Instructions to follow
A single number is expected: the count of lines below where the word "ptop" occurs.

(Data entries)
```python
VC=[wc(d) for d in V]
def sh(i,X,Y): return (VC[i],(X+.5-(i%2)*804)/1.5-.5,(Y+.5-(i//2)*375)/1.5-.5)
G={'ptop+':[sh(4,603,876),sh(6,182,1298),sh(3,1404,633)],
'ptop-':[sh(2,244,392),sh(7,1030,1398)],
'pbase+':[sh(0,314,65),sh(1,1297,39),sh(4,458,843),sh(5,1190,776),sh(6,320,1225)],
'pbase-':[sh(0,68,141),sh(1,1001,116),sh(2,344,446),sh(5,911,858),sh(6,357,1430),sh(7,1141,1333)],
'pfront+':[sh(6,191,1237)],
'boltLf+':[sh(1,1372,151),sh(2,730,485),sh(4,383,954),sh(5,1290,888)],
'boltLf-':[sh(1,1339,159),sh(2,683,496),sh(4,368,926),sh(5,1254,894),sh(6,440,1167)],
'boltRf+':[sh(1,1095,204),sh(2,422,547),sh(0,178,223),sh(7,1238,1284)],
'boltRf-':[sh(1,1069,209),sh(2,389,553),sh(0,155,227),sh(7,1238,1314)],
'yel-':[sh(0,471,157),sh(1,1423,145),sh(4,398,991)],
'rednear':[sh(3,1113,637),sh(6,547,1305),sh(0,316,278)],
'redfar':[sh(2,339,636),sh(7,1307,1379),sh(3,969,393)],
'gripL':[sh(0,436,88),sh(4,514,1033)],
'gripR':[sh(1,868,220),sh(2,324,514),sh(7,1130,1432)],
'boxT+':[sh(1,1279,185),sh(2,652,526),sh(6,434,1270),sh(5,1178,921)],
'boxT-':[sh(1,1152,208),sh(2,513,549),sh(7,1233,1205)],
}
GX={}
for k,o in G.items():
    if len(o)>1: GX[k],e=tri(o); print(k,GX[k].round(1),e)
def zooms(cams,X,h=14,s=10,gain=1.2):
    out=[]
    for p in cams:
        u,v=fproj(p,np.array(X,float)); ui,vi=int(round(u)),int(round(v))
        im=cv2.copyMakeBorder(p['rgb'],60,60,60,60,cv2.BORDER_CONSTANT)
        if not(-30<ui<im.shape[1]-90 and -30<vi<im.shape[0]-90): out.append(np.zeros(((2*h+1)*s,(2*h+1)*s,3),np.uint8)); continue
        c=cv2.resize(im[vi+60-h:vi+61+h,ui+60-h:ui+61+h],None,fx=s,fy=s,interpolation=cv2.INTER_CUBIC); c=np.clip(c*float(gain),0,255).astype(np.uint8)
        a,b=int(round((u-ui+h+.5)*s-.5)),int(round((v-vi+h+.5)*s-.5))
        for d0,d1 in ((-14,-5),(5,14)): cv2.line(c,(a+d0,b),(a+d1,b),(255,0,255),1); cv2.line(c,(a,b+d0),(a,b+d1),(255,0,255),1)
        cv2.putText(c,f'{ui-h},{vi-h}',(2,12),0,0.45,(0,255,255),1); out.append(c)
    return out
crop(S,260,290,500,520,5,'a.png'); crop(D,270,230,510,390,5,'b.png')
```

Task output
2